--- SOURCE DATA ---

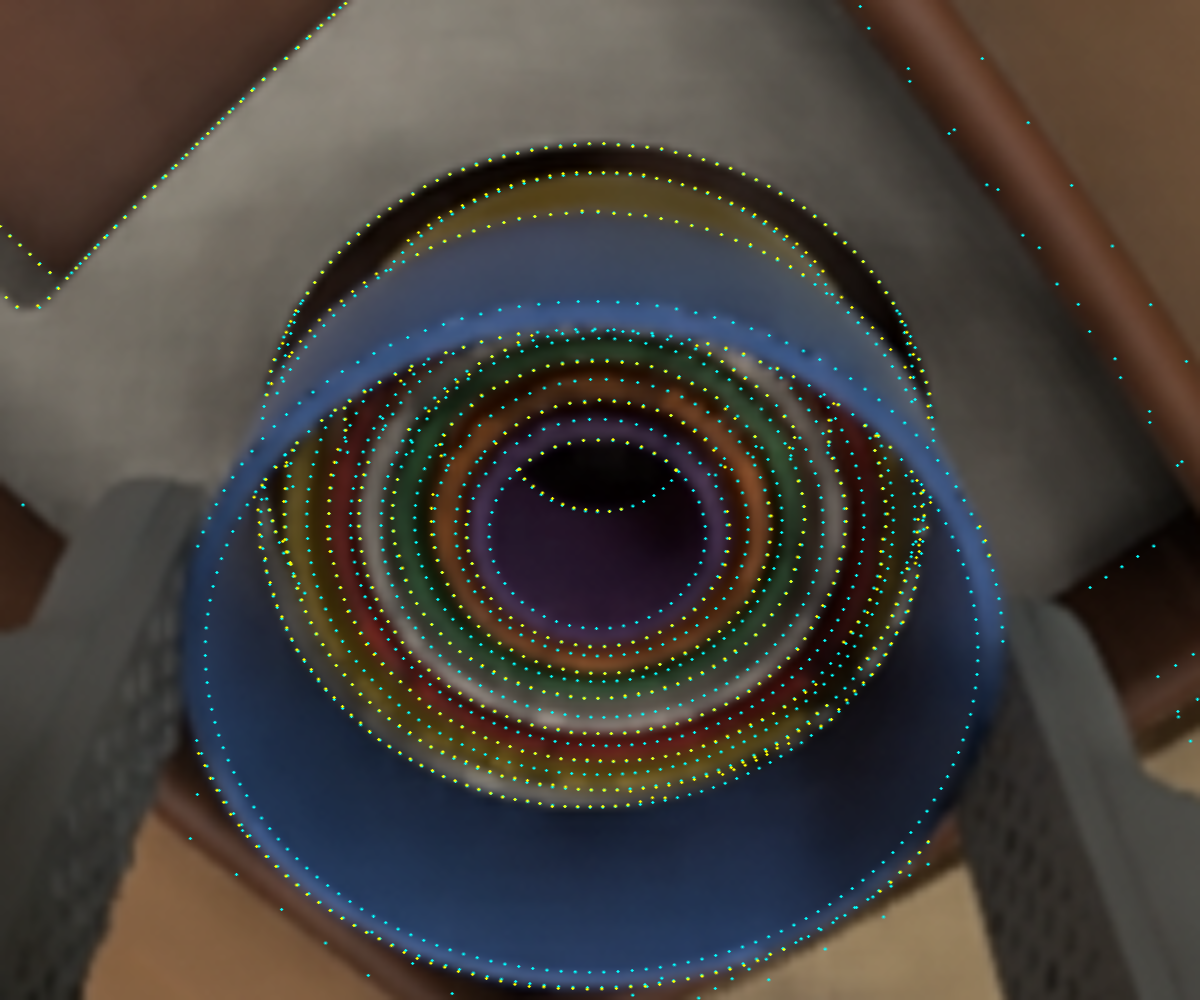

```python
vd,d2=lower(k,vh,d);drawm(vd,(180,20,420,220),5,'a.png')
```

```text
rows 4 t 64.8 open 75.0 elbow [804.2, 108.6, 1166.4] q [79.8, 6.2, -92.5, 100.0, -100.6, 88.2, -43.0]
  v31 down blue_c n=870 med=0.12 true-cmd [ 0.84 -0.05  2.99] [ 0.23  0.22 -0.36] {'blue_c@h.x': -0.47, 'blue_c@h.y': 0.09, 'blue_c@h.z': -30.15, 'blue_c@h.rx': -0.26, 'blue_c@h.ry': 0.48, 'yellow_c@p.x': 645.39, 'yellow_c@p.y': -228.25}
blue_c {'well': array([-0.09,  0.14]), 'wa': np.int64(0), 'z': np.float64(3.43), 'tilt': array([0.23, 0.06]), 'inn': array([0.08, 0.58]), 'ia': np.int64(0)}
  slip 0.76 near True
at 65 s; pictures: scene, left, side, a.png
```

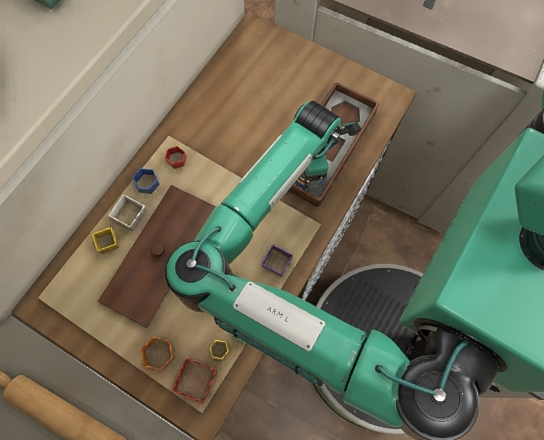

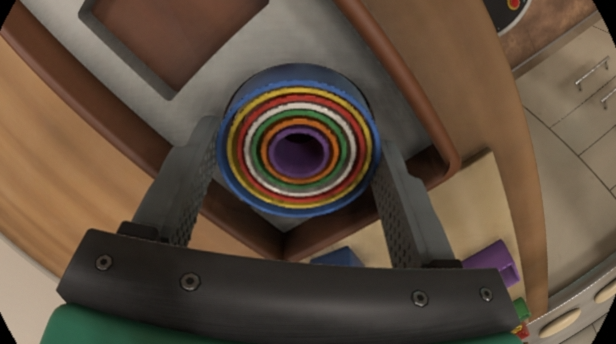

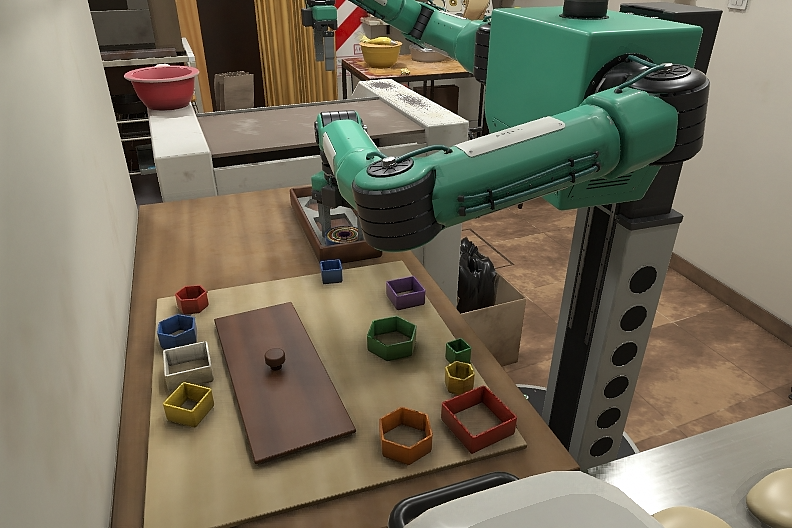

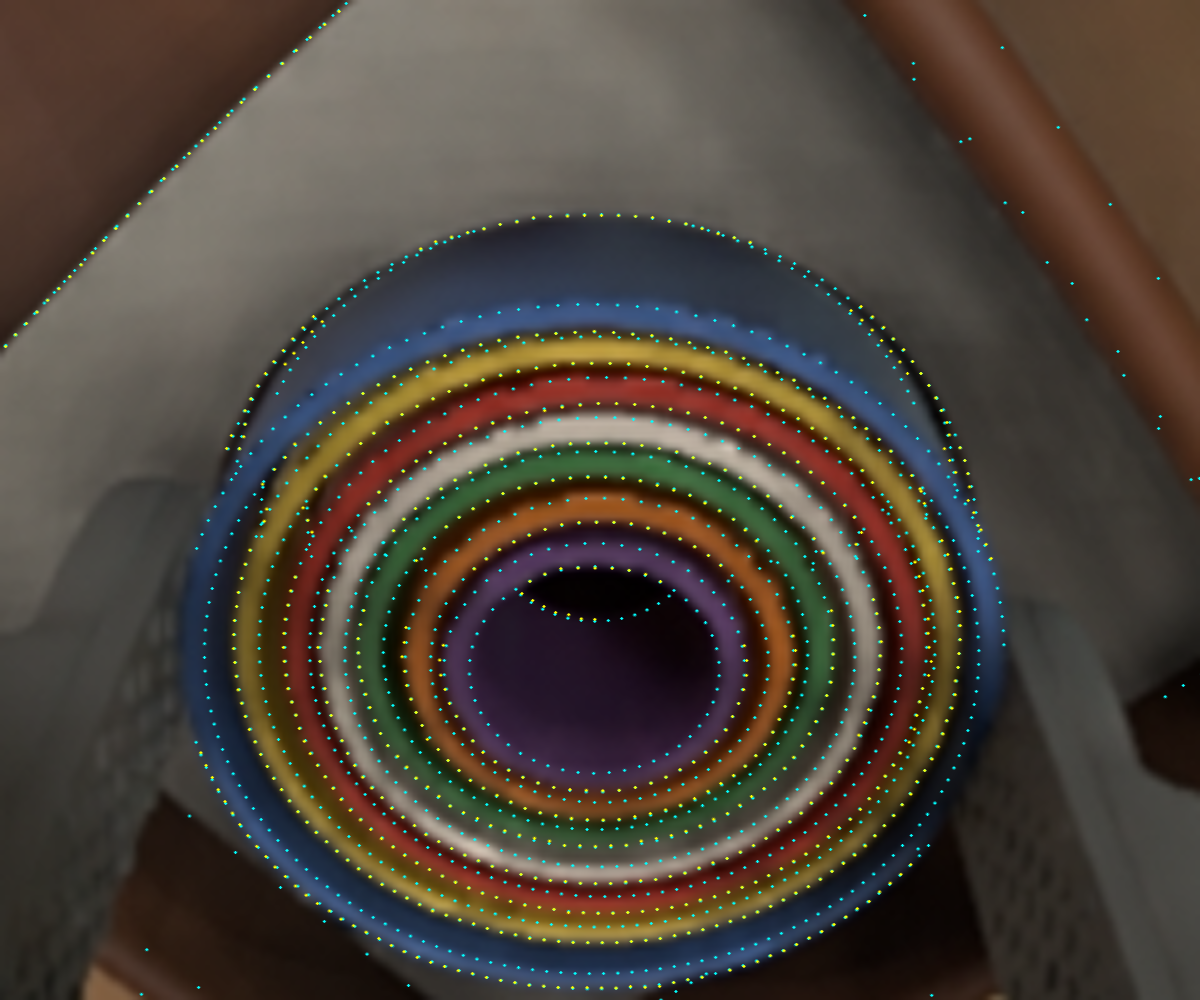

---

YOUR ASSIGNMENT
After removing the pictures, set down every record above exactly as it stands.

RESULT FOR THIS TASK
```python
vd,d2=lower(k,vh,d);drawm(vd,(180,20,420,220),5,'a.png')
```

```text
rows 4 t 64.8 open 75.0 elbow [804.2, 108.6, 1166.4] q [79.8, 6.2, -92.5, 100.0, -100.6, 88.2, -43.0]
  v31 down blue_c n=870 med=0.12 true-cmd [ 0.84 -0.05  2.99] [ 0.23  0.22 -0.36] {'blue_c@h.x': -0.47, 'blue_c@h.y': 0.09, 'blue_c@h.z': -30.15, 'blue_c@h.rx': -0.26, 'blue_c@h.ry': 0.48, 'yellow_c@p.x': 645.39, 'yellow_c@p.y': -228.25}
blue_c {'well': array([-0.09,  0.14]), 'wa': np.int64(0), 'z': np.float64(3.43), 'tilt': array([0.23, 0.06]), 'inn': array([0.08, 0.58]), 'ia': np.int64(0)}
  slip 0.76 near True
at 65 s; pictures: scene, left, side, a.png
```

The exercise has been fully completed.